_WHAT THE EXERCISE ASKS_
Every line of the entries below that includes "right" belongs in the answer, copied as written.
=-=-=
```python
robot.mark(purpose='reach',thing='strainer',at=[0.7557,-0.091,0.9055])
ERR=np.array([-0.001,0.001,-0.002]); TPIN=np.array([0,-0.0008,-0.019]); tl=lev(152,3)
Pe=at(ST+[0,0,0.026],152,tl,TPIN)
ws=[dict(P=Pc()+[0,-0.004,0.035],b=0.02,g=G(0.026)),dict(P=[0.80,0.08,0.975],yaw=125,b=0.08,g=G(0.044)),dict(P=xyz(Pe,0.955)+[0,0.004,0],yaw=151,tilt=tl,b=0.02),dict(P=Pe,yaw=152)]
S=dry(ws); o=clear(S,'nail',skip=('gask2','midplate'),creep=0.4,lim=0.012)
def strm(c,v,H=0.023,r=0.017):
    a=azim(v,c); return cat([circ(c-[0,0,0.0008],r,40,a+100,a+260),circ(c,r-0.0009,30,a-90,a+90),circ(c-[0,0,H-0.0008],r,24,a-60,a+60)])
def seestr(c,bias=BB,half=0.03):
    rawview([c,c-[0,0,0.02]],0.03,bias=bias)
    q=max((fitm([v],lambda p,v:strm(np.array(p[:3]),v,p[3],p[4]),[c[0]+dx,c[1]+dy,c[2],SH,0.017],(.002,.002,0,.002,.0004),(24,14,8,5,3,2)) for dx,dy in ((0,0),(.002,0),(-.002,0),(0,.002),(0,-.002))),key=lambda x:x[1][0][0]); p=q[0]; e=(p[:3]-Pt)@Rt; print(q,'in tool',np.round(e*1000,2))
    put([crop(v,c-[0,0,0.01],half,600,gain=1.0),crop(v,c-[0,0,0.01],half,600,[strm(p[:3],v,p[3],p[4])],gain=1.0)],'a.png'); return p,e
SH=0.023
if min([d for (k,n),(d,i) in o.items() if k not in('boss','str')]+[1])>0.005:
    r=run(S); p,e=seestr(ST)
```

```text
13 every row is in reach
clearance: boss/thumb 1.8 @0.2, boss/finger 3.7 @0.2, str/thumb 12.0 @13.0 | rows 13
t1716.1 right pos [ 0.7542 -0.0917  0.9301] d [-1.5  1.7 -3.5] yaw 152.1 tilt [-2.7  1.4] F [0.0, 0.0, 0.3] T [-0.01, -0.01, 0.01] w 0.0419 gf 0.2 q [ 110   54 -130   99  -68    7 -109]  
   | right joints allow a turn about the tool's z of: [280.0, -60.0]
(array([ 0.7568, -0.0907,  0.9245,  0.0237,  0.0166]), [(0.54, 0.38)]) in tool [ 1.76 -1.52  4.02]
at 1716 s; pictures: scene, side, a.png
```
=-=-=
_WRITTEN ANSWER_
t1716.1 right pos [ 0.7542 -0.0917  0.9301] d [-1.5  1.7 -3.5] yaw 152.1 tilt [-2.7  1.4] F [0.0, 0.0, 0.3] T [-0.01, -0.01, 0.01] w 0.0419 gf 0.2 q [ 110   54 -130   99  -68    7 -109]  
   | right joints allow a turn about the tool's z of: [280.0, -60.0]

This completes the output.